Кучера усадили на операционный табурет, и слуга крепко держал его все то время, пока мучитель, намотав на большой палец жилу, по живому зашивал рану. Это было зрелище не для слабонервных, и Элиазар постарался бы его избежать, если бы не рассчитывал на то, что сразу после операции его слуга возьмет в руки вожжи: не господское это дело, полагал он, править упряжкой. И, едва очнувшись, Эрнст узнал, во-первых, что задолжал хозяину три флорина шестнадцать стёйверов (такую непомерную плату брал за свои услуги лекарь), а во-вторых — что, если он не хочет, чтобы его сию минуту уволили, ему следует без промедления забираться на козлы. Что оставалось делать? Кучер глотнул водки и мужественно исполнил приказ.
Вернувшись домой, Элиазар захотел узнать, при каких обстоятельствах его лакей получил эту страшную рану и по какой причине сам он все утро оставался без слуги.
— Ох, сударь, со мной такая странная история приключилась…
Увы! Едва Эрнст произнес эти слова, голова у него закружилась, он лишился чувств и упал со стула — так что к свежей ране на груди прибавилась шишка на голове.
— Да что это с парнем — прямо-таки лужей растекается!
Прежде чем выслушать рассказ, пришлось подождать, пока беднягу уложат и накормят, пока он немного отдохнет, а тем временем у изголовья раненого к сыну присоединился Паулюс, он и объяснил Элиазару в общих чертах, как было дело:
— Я послал Виллема к Юдифи Лейстер — узнать, кто просил ее нарисовать Semper Augustus и где этот человек живет, а затем отправил его к владельцу цветка, лейденскому крестьянину, с поручением найти тюльпан и купить его.
— Отец, этим следовало заняться мне! — возмутился Элиазар.
Паулюс ловко выкрутился:
— Но ведь ты сегодня должен был позировать вместе с невестой, и ни за что на свете я не стал бы отвлекать тебя от исполнения этого пленительного долга!
— Ладно, а дальше-то что было? — проворчал наследник.
— Едва Виллем, пришпорив коня, скрылся, в дверь постучали. Пришел старшина коллегии Красного жезла, и из его слов я понял, что ему, как и многим нашим собратьям, известна история Semper Augustus и что, стало быть, мой посланец много кого встретит на пути в Лейден.
Тут лежащий в постели кучер приподнял холодную и твердую, словно дверной молоток, руку, и Берестейны мигом придвинули стулья поближе, надеясь, что раненый вот-вот заговорит. Увы, вместо слов у раненого появилась только беловатая пена в уголках губ, отчего Элиазара передернуло. Но его отец, прикрыв простыней искаженное гримасой лицо, невозмутимо продолжил:
— Это еще не все… Гость рассказал, что за луковицей Semper Augustus охотятся прославленные, лучшие в стране цветоводы, и некоторых из них сопровождает вооруженная охрана, чтобы силой завладеть цветком, если деньги окажутся бессильны.
— И что же вы сделали?
— Что я мог сделать! Отправил кучера на подмогу Деруику.

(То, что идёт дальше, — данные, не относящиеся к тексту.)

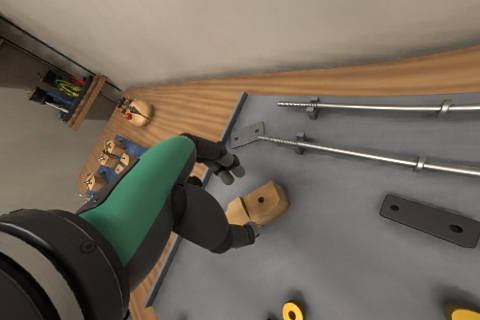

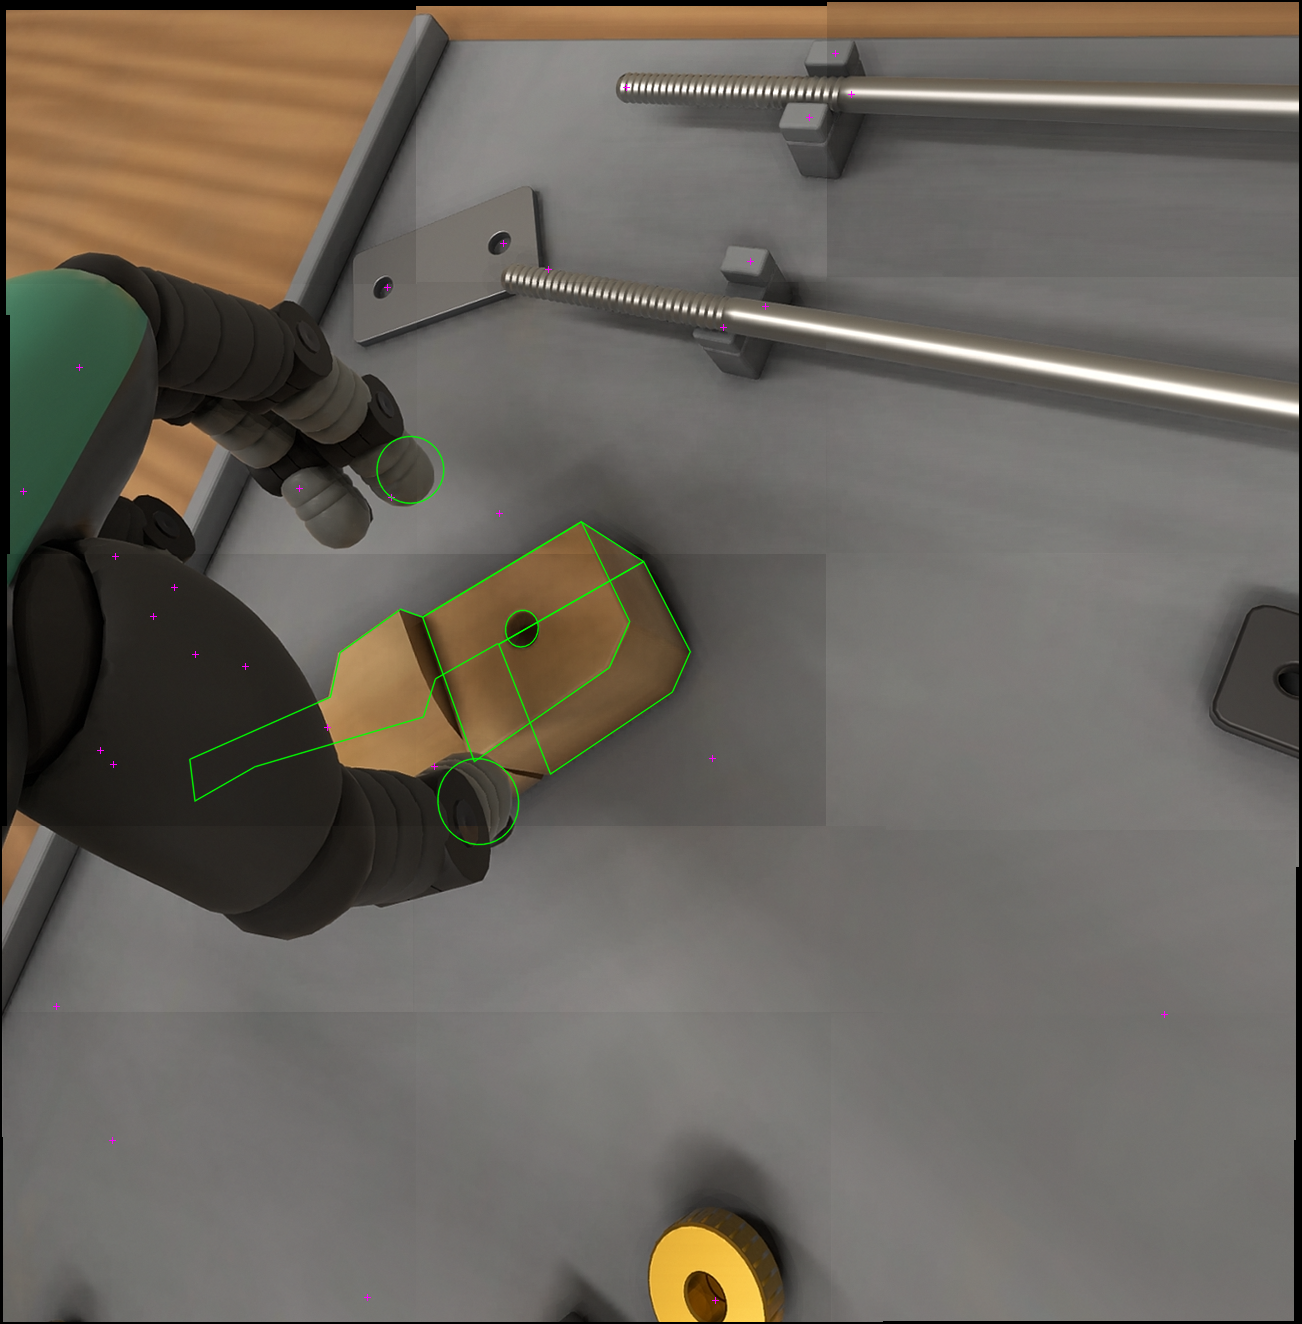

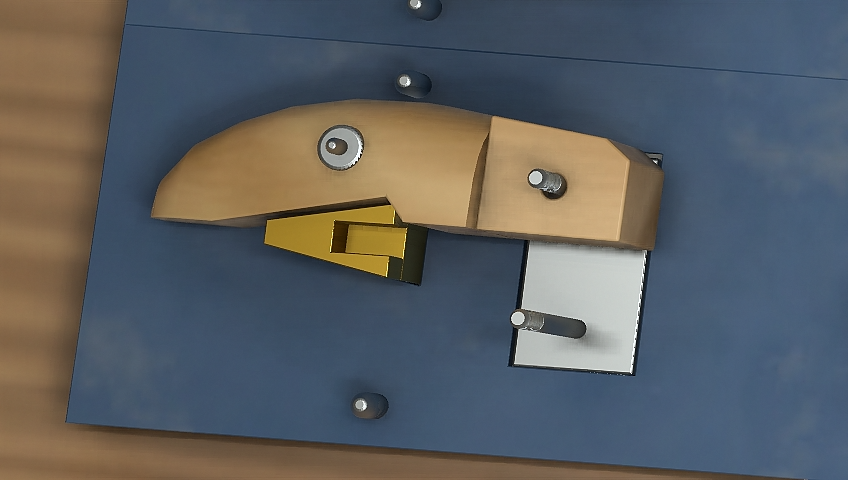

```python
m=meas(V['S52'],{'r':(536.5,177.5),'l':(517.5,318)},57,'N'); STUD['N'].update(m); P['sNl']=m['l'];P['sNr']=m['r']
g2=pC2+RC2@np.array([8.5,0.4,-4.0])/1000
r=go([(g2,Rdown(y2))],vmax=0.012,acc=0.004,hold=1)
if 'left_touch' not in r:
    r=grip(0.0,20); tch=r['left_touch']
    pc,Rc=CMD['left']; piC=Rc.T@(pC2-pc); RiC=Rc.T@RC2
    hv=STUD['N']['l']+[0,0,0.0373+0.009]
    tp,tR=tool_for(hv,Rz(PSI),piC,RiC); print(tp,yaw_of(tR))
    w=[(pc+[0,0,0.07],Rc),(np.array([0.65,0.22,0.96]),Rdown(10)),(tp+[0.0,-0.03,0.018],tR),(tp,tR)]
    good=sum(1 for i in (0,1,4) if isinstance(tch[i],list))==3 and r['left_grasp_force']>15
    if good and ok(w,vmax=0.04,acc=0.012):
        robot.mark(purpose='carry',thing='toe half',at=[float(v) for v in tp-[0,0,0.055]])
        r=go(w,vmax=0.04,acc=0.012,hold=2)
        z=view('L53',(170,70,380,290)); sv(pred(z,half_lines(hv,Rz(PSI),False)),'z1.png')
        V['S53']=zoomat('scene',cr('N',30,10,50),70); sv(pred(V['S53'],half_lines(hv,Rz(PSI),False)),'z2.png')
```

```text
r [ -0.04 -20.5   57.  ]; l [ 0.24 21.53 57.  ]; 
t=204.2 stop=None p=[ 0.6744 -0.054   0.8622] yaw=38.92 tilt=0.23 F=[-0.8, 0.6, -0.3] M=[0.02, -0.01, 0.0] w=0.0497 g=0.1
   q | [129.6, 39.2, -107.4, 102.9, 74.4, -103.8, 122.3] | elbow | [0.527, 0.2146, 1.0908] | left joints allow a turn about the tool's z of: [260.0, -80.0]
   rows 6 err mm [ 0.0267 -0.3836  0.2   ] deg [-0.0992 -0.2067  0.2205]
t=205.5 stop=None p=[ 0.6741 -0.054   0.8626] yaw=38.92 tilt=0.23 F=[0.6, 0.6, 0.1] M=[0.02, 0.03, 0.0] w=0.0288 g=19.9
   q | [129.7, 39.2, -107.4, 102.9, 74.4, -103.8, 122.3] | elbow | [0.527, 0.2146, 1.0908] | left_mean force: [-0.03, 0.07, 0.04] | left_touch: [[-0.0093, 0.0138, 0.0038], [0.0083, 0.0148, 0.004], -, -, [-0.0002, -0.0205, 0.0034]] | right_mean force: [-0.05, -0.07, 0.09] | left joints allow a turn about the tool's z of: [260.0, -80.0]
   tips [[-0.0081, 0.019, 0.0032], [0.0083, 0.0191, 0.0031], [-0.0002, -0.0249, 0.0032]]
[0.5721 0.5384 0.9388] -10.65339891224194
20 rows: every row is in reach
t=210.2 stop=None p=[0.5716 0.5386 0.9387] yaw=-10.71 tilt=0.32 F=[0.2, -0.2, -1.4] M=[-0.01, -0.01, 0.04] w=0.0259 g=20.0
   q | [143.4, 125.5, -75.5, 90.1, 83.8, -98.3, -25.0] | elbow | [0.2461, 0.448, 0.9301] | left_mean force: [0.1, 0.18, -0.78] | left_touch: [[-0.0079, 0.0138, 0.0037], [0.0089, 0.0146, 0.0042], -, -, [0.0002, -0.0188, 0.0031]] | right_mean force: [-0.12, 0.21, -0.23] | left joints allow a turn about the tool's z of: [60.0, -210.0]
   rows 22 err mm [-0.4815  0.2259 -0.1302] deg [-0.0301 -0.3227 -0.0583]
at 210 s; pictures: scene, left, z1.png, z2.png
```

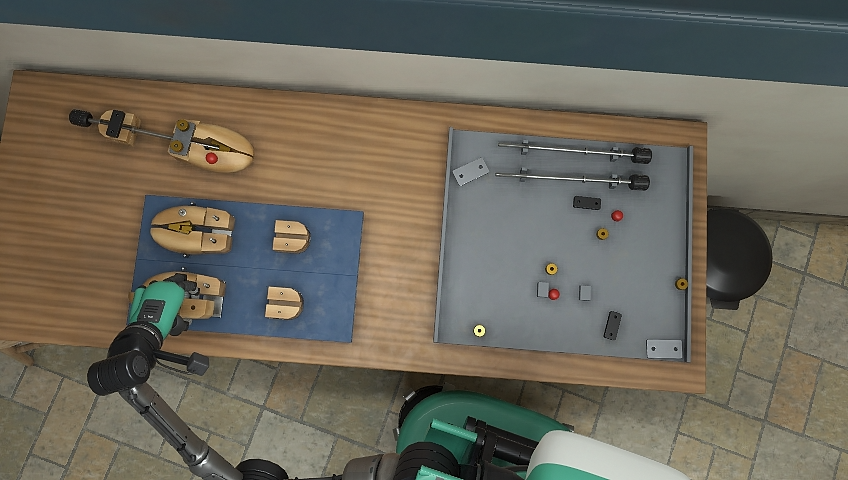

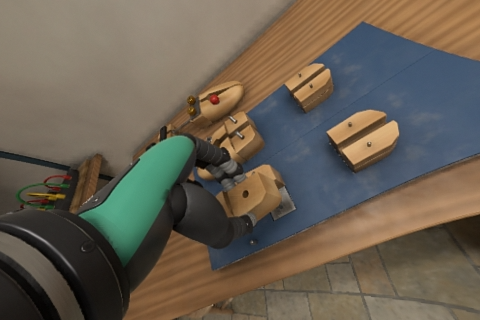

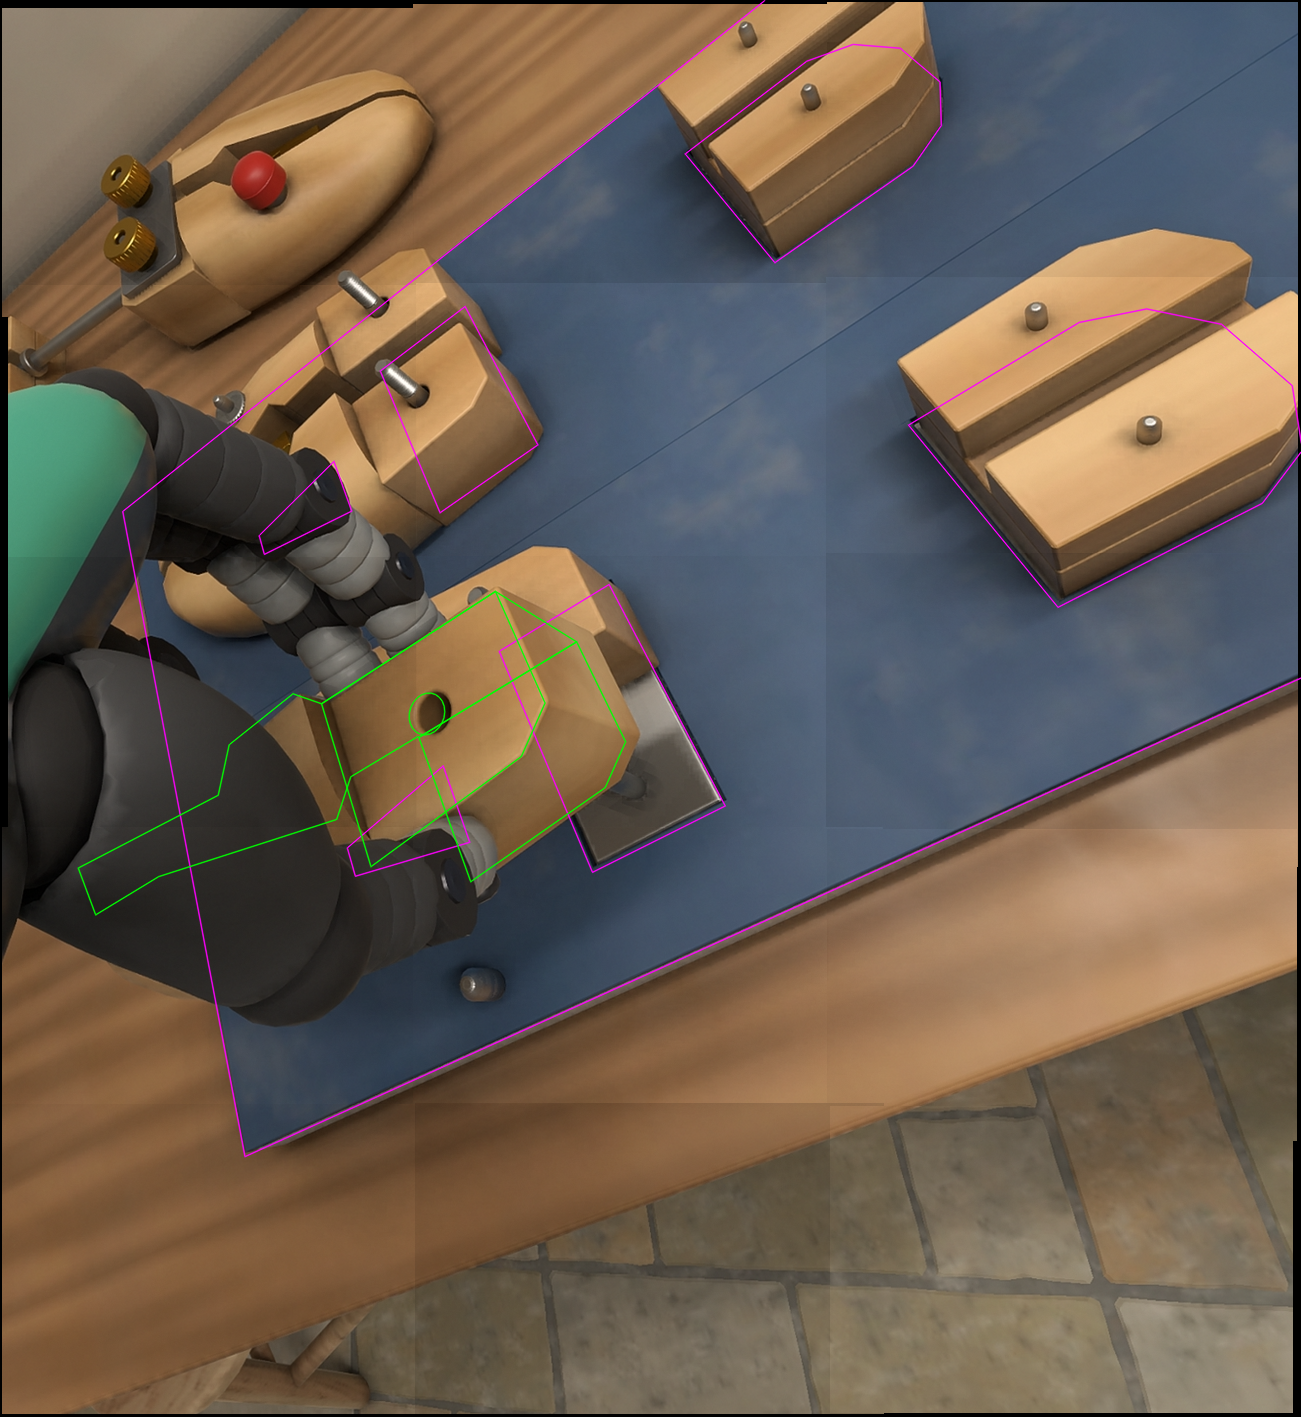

Раненый вздрогнул. Его колени согнулись и вновь распрямились, сдернув простыню с верхней половины тела, и стало видно, что на лице кучера играет румянец, и вообще он выглядит вполне здоровым. Словно в подтверждение, Эрнст зевнул во весь рот и сел, свесив ноги.
— Что значит молодость! — философски заметил Паулюс. — Только что лежал и умирал — и вот уже скачет и пляшет! В добрый час! Что ж, Эрнст, похоже, ты уже оправился? Ну так расскажи, наконец, свою историю!
Чтобы кучер быстрее разговорился, младший Берестейн угостил его фарфоровой трубкой, достав ее из ларца темного дерева, инкрустированного слоновой костью. Польщенный Эрнст взял трубку и облизнул кончик чубука.